Considering what human nature is, and its instincts to opposition, we can see that there must have been naturally
a sect who regarded Cain as a misjudged martyr. Abel appeared to them as the prosperous well-to-do bourgeois, high in favour with the Lord, a man with flocks, while Cain was a tiller of the ground, a poor peasant out of favour. It must be admitted that in the Book of Genesis, in the history of the first murder, we are much reminded of the high priest Chalcas in La Belle Helene, where he exclaims, “Trop de fleurs!” and expresses a preference for cattle. It is the old story of the socialists and anarchists, which is ever new.
The witches and sorcerers of early times were a widely spread class who had retained the beliefs and traditions of heathenism with all its license and romance and charm of the forbidden. At their head were the Promethean Templars, at their tail all the ignorance and superstition of the time, and in their ranks every one who was oppressed or injured either by the nobility or the Church. They were treated with indescribable cruelty, in most cases worse than beasts of burden, for they were outraged in all their feelings, not at intervals for punishment, but habitually by custom, and they revenged themselves by secret orgies and fancied devil-worship, and occult ties, and stupendous sins, or what they fancied were such. I can seriously conceive—what no writer seems to have considered—that there must have been an immense satisfaction in selling or giving one’s self to the devil, or to any power which was at war with their oppressors. So they went by night, at the full moon, and sacrificed to Diana, or “later on” to Satan, and danced and rebelled. It is very well worth noting that we have all our accounts of sorcerers and heretics from Catholic priests, who had every earthly reason for misrepresenting them, and did so. In the vast amount of ancient witchcraft still surviving in Italy there is not much anti-Christianity, but a great deal of early heathenism. Diana, not Satan, is still the real head of the witches. The Italian witch, as the priest Grillandus said,
stole oil to make a love-charm. [269] But she did not, and does not say, as he declared, in doing so, “I renounce Christ.” There the priest plainly lied. The whole history of the witch mania is an ecclesiastical falsehood, in which such lies were subtly grafted on the truth. But in due time the Church, and the Protestants with them, created a Satanic witchcraft of their own, and it is this after-growth which is now regarded as witchcraft in truth.

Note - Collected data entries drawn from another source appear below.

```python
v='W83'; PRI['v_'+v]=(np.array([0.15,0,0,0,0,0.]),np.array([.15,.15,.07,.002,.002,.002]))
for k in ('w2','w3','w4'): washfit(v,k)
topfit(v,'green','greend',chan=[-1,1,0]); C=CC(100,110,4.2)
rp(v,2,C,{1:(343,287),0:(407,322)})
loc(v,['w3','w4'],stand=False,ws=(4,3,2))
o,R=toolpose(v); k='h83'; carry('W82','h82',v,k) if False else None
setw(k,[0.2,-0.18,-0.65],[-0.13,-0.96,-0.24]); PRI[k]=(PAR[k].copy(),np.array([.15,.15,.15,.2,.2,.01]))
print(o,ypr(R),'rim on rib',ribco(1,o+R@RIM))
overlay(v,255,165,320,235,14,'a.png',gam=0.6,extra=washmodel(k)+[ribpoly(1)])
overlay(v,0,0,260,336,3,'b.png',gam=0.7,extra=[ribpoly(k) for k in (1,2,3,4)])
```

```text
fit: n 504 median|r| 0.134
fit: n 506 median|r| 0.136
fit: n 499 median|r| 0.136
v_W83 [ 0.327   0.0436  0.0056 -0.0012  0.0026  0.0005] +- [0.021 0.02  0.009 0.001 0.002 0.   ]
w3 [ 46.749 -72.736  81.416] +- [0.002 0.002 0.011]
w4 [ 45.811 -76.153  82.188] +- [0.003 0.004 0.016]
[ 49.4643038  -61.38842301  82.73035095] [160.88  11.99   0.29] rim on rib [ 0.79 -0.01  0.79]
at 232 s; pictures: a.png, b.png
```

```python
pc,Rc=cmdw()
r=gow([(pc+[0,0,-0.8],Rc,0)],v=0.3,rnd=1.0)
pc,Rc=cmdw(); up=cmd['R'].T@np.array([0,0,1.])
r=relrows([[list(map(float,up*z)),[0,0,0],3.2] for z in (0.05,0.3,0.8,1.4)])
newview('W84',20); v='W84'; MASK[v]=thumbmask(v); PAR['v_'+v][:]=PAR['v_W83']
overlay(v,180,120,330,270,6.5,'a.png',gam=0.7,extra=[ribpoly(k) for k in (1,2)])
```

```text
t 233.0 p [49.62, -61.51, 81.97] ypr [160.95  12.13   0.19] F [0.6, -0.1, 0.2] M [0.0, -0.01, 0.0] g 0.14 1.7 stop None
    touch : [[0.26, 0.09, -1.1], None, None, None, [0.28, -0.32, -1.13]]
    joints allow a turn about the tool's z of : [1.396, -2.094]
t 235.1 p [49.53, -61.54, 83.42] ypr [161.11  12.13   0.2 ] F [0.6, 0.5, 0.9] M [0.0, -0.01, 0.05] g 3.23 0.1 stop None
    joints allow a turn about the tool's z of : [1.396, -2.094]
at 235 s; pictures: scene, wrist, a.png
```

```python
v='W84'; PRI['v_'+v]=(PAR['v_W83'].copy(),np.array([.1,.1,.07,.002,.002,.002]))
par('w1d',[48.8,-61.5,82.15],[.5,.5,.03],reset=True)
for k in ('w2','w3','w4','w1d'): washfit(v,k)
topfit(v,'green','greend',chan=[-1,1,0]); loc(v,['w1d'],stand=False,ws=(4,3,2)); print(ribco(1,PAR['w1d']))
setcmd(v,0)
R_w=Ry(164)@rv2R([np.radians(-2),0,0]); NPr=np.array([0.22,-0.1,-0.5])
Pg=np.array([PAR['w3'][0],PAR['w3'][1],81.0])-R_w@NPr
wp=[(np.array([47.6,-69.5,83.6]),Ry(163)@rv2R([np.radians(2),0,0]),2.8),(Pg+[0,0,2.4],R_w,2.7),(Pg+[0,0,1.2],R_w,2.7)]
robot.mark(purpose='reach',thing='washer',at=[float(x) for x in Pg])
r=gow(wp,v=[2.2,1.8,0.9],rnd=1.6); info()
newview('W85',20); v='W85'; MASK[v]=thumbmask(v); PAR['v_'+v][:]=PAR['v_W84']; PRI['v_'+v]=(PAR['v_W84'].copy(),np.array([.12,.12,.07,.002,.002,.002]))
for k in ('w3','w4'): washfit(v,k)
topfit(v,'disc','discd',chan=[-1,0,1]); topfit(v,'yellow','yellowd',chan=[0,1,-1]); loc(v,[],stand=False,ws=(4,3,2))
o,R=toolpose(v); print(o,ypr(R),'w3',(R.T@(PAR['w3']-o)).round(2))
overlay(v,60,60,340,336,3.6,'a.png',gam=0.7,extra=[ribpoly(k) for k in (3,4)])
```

Cain-worshippers and witches seem to have been all in the same boat. I think it very likely that in these two traditions which I have given we have a remnant of the actual literature of the Cainites, that Gnostic-revived and mystical sect of the Middle Ages. But I doubt not that its true origin is far older than Christianity, and lost in earliest time.
One last remark. We are told in the tale that Abel, having become rich, “cut” the Lord, or would speak to him no longer. I suppose that he dropped the synagogue and Yom kippur, and became a Reformirter, and his children in due time Goyim. Also that he wanted to become a wizard, which may be a hint that he was “no conjuror.” But it is seriously a proof of the naïveté, and consequent probable antiquity of the tale, that these details are not “wrote sarcastic,” nor intended for humour. And it is also interesting to observe how impartially the narrator declares that Cain was “a good man,” and how he, in pleading his own cause before the Lord, insists that in killing Abel he only inadvertently forgot himself for an instant. One almost expects to hear him promise that he will not do it again.